L’altro giorno stavo chiacchierando con un bravo responsabile di punto vendita di un’insegna milanese. L’argomento erano le difficoltà a motivare la squadra di questi tempi, i giovani che faticano ad accettare questo tipo di lavoro come mai in passato e la presenza di dimissioni più marcate rispetto a qualche tempo fa. Lamentava che il cosiddetto “cliente interno” non fosse affatto una priorità da gestire per nessuno. Al di là dei proclami delle singole insegne. Una sua battuta mi ha fatto però riflettere. In tempi di inflazione, di rinnovi di contratto nazionale rinviati, di congruità o meno dei salari non c’è molta sobrietà nelle dichiarazioni delle insegne stesse. Capisco l’esigenza di molti manager o piccoli imprenditori di veder confermato il loro ottimo lavoro sottolineando i risultati 2022 e le premesse 2023 come titolo di merito personale o delle loro squadre.
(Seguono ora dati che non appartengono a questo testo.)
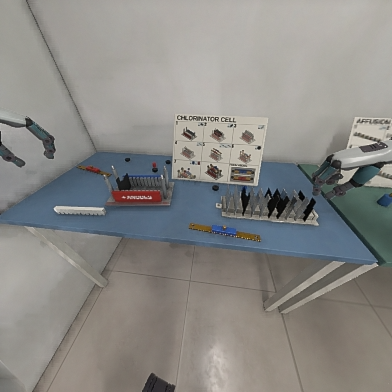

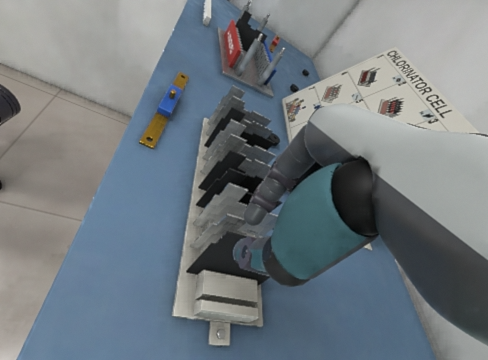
In tempi di inflazione occorrerebbe non dimenticare mai il contesto economico sociale nel quale quei risultati vengono raggiunti. “Clienti interni” e dinamiche economiche e politiche del Paese compresi.
C’è in atto un braccio di ferro con la filiera a monte sulle responsabilità degli aumenti dei prezzi, c’è un’interlocuzione con il Governo per ottenere qualche utile sostegno in tema di riduzione del cuneo fiscale, i consumatori sono perplessi e indecisi con chi prendersela per gli aumenti e il comparto è sotto attacco per la sua evidente insensibilità sociale. In questo contesto sottovalutare il proprio ruolo e le conseguenti responsabilità nei confronti dei propri collaboratori non segnala lungimiranza. Difficile tenere su due piani distinti i propri risultati e la tutela dei propri clienti da una parte con le conseguenze economiche che coinvolgono l’insieme dei propri collaboratori.
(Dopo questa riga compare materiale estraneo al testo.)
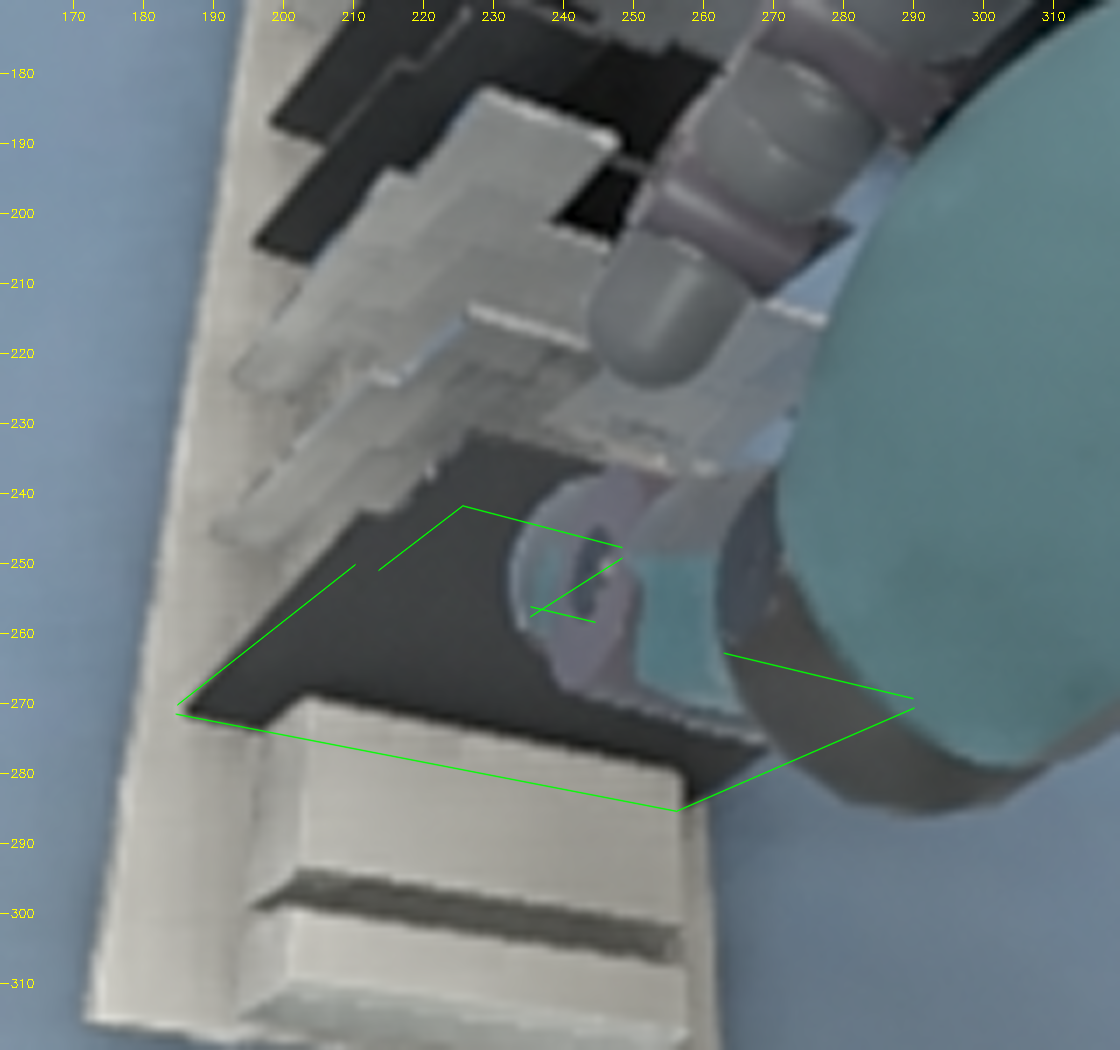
Seppure nelle stime preliminari, nel mese di giugno 2023, l’indice nazionale dei prezzi al consumo registra una variazione nulla su base mensile e un aumento del 6,4% su base annua, da +7,6% del mese precedente, la situazione è ben evidenziata dal recente lavoro del Centro Studi di Confindustria. Il costo dei generi alimentari è salito dell’11,4% medio (26% nel quintile più basso) mentre quello dei ristoranti del 6,5% (dato Centro Studi Confindustria https://bit.ly/3NrI4fp). Si segnala una forte riduzione della spesa delle famiglie: -3,7% nel 2022 e -8,7% nel quarto trimestre del 2022 rispetto al primo del 2021. Una “zavorra” per i consumi totali, considerando che la spesa alimentare vale il 14% di quella complessiva, seconda solamente a quelle per l’abitazione (comprensiva di bollette). Si può ipotizzare anche un effetto reddito, con le famiglie meno abbienti che hanno accumulato meno risparmi e ora subiscono una maggiore erosione del reddito reale, con un impatto soprattutto sui consumi alimentari.
La corda potrebbe spezzarsi presto e la percezione generale gioca tutta a sfavore del comparto. Carlo Bonomi, Presidente di Confindustria, lo ha appena dichiarato. “la manifattura ha visto il MOL diminuire del 5% dal 2019 ma i salari sono cresciuti del 5%. Il disequilibrio viene dal Commercio e dal comparto delle costruzioni.” Ovviamente quando si parla di Commercio in generale, la Grande Distribuzione è la prima a finire sul banco degli accusati visto che il piccolo commercio, la ristorazione e il turismo durante la pandemia hanno preso una serie di “sberle” che, comunque andranno le cose, cambieranno i connotati di quei settori.